Employer Sponsored insurance: In this program the employees receive the benefit of health insurance from their employers as a package. Both for-profit and for-non-profit companies plan for the insurance. It is financed by both employers and employees as the majority of the premium is paid by the employers and the reminder is paid by the employees. Different health insurance plans have different benefits. For example, some plans include the benefit of prescription drugs though other plans don’t include (Kao-Ping Chua, 2006). In 2004, 174 million people (59.

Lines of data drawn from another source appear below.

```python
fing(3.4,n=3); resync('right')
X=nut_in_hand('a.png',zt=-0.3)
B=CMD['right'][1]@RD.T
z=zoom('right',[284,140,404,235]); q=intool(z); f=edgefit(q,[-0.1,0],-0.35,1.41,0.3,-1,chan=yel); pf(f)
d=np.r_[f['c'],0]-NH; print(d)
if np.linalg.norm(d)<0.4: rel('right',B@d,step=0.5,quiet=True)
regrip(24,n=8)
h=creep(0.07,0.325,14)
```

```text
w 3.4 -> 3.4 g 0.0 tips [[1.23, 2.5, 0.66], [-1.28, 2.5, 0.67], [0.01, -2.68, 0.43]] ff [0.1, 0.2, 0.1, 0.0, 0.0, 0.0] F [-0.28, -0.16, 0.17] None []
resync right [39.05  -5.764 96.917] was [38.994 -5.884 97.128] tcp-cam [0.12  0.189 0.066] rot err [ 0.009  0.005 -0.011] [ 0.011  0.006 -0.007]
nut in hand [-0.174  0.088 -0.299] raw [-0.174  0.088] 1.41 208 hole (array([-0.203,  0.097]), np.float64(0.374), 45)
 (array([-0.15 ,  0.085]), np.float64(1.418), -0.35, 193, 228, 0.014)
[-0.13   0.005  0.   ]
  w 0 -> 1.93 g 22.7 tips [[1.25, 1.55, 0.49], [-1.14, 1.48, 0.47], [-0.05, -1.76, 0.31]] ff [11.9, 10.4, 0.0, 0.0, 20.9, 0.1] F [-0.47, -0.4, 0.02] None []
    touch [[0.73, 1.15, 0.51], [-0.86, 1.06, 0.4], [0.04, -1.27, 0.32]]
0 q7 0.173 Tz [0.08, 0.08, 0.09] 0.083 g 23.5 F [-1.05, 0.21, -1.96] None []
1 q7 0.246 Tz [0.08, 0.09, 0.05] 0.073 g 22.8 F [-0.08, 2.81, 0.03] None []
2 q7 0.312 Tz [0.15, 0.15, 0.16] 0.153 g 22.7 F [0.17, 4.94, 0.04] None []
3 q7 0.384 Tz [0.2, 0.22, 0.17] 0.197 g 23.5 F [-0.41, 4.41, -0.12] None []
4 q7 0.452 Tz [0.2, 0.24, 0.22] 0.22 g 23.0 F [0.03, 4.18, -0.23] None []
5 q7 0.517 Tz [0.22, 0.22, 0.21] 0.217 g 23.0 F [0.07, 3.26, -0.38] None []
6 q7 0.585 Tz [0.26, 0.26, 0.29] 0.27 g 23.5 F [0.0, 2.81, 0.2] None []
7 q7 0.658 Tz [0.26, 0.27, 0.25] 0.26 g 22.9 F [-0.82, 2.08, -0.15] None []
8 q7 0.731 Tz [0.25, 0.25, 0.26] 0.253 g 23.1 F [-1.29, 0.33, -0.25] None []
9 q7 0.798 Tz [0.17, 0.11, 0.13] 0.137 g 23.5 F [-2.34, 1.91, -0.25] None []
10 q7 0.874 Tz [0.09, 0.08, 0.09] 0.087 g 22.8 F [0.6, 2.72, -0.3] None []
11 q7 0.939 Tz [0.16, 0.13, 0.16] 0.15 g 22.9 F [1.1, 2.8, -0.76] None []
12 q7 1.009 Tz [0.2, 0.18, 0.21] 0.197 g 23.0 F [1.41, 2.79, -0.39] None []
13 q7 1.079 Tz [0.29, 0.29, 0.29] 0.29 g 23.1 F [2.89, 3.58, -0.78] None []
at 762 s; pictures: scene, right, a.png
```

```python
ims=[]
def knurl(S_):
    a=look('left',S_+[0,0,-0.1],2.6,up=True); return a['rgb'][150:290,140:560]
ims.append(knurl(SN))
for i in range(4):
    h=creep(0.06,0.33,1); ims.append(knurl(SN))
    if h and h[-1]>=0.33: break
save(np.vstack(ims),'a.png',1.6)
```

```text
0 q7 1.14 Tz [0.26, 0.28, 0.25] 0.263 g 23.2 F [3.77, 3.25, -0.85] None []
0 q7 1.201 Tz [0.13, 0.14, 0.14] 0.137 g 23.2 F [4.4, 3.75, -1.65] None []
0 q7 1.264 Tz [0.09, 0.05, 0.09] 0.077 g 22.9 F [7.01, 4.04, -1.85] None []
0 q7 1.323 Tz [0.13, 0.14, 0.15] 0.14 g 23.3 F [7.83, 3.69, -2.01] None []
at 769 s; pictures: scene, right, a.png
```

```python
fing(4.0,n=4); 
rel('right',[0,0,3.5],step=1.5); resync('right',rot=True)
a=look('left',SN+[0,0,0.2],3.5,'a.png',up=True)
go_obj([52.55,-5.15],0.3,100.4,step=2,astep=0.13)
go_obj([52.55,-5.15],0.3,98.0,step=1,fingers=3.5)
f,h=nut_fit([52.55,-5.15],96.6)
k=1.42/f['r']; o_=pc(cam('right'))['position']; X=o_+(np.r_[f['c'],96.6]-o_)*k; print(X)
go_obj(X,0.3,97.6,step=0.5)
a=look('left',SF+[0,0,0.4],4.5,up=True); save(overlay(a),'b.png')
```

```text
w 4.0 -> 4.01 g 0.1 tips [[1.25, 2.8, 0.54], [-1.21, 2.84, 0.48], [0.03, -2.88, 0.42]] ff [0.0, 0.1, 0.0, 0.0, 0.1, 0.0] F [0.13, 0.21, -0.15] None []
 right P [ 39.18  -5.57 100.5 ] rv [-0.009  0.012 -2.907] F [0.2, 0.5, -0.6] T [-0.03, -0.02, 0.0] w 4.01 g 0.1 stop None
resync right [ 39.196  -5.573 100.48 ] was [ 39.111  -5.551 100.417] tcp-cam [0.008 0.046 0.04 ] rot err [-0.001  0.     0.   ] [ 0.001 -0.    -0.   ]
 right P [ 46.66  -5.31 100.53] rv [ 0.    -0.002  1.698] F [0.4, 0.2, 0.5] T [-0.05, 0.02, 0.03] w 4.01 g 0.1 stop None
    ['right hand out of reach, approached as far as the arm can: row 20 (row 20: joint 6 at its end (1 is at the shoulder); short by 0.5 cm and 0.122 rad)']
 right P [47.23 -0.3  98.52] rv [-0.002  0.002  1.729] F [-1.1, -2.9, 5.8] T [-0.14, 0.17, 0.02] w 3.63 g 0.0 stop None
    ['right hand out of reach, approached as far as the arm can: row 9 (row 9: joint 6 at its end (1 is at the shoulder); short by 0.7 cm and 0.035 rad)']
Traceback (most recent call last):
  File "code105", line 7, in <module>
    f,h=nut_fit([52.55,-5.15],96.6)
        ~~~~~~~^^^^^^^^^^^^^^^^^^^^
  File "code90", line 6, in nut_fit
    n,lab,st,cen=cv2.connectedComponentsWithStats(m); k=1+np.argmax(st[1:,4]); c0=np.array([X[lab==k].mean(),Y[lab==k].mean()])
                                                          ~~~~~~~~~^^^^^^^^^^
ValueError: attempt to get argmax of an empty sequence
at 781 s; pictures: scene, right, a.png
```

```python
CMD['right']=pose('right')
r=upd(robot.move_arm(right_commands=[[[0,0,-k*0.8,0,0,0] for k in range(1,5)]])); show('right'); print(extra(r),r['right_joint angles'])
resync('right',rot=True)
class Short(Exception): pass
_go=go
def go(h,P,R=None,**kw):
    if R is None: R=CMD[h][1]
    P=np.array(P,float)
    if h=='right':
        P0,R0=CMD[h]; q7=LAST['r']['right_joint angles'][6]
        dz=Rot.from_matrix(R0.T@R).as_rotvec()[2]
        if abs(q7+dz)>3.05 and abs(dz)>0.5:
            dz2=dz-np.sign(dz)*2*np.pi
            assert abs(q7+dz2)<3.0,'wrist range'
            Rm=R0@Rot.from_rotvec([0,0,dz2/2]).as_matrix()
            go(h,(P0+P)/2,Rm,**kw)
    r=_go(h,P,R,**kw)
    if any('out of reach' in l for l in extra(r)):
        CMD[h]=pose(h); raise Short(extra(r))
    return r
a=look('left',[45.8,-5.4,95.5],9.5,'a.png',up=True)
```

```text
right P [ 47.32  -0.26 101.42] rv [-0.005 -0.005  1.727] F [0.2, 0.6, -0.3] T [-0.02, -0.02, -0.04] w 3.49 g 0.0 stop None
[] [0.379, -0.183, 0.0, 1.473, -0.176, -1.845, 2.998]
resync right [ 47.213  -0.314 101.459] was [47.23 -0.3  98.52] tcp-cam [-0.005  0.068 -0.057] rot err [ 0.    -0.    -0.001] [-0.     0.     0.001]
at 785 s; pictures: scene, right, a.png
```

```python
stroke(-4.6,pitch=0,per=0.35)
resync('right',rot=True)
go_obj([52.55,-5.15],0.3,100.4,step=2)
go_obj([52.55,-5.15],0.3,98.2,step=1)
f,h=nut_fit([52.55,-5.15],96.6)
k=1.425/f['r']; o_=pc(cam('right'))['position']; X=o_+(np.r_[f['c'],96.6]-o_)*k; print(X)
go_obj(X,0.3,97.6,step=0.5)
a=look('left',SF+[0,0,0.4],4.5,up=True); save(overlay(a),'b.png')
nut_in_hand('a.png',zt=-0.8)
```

8% of the population) were targeted by this program. • Private non-group: It benefits the people who are self-employed or retired. It also takes in the people whose employer does not provide any facility of health insurance. The private insurance companies govern the plans. The finance comes from the individuals only. As the risk depends only on the health condition of the person so sometimes the person has to give unaffordable payment for the premium. A healthy person has low premium as he has low risk and a sick person has to pay more for the premium as the risk is high.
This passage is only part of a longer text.